Я посмотрел на Ипполита, тот успокаивающе показал ладонью, чтоб не беспокоился, они разгрузят подводу. Я обернулся к малышу, он смотрит на меня, смешно задрав мордочку, пухленький, розовый, похожий на ангела с рождественских открыток.
– Да как тебе сказать… – ответил я в затруднении. – Мне кажется, оттуда, откуда и все. В смысле меня нашли в капусте. Сорвали такой большой кочан, начали отдирать листы, и вдруг…
Он фыркнул.
– Как всех?
– Ну да, – ответил я и очень честно посмотрел ему в глаза. – Правда, есть и другая гипотеза…
– Какая? – потребовал он.
– Однажды, – сказал я с вдохновением, – когда мой отец и мать сидели у раскрытого окна, мимо пролетал аист со свертком в клюве. Мои родители закричали, позвали его. Аист прилетел, положил сверток на подоконник. В нем, к их удивлению, оказался чудесный ребенок. Им, как ты понимаешь, оказался я.
Он выслушал, подумал, кивнул.
– Все верно, мне о моем рождении рассказывали точно такое же.
– Вот видишь, – сказал я. – Эти аисты везде поспевают.

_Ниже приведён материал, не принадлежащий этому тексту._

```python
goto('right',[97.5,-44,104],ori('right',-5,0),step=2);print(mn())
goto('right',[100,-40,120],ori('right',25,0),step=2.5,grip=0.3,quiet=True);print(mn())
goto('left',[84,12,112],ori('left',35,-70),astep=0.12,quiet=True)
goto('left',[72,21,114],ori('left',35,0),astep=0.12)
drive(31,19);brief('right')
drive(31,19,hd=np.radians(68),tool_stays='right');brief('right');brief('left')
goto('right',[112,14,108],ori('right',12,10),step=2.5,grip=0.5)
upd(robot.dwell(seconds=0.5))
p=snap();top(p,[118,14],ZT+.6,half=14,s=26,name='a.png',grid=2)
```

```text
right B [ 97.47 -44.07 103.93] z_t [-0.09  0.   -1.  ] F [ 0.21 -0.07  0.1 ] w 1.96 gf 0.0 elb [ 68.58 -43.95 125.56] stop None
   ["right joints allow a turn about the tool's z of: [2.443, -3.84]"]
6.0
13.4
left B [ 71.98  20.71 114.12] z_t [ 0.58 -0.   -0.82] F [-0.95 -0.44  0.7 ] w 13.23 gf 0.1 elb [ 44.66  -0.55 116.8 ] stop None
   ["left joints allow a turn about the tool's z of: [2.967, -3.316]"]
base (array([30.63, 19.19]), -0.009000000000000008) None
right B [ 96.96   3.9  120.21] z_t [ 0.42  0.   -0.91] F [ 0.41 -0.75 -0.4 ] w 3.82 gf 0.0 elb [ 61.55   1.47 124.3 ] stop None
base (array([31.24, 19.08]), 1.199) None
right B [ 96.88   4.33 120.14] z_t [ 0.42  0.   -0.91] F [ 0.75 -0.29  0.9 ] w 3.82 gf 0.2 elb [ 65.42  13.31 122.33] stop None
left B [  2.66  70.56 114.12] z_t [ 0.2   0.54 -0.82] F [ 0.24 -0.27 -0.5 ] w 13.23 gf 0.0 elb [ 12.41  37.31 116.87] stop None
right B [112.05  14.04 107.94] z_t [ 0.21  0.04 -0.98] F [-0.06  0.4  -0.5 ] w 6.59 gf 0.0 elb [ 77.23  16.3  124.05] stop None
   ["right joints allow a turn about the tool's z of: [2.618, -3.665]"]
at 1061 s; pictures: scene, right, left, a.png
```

– Да, – согласился он, – везде… Особенно если учесть, что я родился в середине самой жестокой зимы за последние сто лет. Так как насчет аиста?

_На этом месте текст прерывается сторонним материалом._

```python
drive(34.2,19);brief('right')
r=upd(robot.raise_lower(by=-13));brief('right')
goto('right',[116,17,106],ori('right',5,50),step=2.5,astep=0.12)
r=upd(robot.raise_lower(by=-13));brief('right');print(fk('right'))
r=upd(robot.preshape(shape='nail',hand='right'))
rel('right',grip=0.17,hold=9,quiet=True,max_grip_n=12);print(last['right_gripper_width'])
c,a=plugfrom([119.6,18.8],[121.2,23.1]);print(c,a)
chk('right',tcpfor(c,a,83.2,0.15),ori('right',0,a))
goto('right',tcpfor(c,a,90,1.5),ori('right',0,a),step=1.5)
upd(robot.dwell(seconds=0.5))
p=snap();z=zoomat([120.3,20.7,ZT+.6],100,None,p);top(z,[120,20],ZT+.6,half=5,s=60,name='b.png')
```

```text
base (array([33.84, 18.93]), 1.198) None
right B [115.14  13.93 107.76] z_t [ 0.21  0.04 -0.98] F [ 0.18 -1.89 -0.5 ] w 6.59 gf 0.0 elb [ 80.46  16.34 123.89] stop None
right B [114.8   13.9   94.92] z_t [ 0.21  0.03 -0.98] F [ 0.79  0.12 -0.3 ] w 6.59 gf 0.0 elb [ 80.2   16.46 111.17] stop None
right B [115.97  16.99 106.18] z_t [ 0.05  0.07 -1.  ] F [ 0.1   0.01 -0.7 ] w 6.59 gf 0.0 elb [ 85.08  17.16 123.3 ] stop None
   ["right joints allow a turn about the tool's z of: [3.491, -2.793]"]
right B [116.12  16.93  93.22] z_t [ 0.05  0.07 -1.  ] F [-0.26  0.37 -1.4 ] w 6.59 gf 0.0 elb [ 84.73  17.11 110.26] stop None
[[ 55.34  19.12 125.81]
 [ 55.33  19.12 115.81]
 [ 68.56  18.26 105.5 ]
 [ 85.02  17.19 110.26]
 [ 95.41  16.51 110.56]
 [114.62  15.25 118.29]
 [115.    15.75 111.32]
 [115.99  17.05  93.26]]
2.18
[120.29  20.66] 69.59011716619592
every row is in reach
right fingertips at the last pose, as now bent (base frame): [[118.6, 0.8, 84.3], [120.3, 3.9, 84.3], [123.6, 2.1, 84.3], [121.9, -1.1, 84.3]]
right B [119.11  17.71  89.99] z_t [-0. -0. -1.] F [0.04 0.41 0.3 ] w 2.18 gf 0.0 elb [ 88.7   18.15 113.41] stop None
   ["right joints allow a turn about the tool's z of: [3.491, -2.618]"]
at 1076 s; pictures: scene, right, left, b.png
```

– Гм, – сказал я в затруднении, – возможно, это были какие-то особо морозоустойчивые аисты?
– Сомневаюсь, – ответил он безжалостно. – Аисты на зиму куда-то улетают. Все.
Я подумал, спросил в затруднении:
– Полагаю, что и красочный рассказ про капусту тоже не катит?
Он ответил, внимательно глядя мне в глаза снизу вверх:
– Да, по той же причине.
– Гм, – сказал я, – ну, про пестики и тычинки рассказывать не буду…
Он перебил:
– Что такое пестики? Ты сядь, а то я шею сверну.
Я сел, странный какой-то малыш, очень уж правильно строит фразы, да и какое-то мышление у него не совсем, не совсем. Его глаза оказались все равно чуть ниже моих, но уже терпимо. Я вздохнул и рассказал про эти пестики и тычинки, объяснил, что и у бабочек тоже так бывает, а чтобы ребенку было доступнее, проиллюстрировал историю происхождения видов, семьи, частной собственности и государства анекдотами, их у любого в голове в моем «срединном королевстве» больше, чем чего-то полезного, но здесь никто их не знает. Я оснащал примерами, потом из-за спины пахнуло опасностью. Я оглянулся, из замка вышла леди Элинор, лицо грозное, глаза мечут молнии. Не глядя на меня, сразу же спросила резко:
– Родриго, что случилось?
Он пожал плечами:
– Ничего. Жак боится меня так же, как и остальные слуги. Только и всего.
Она остро взглянула в мою сторону.
– А этот дикарь?
Он усмехнулся:
– Этот дикарь, мама, меня не боится. И не понимает, почему надо бояться. Мы с ним общаемся совсем неплохо. С ним интересно.
Она посмотрела на меня с недоверием.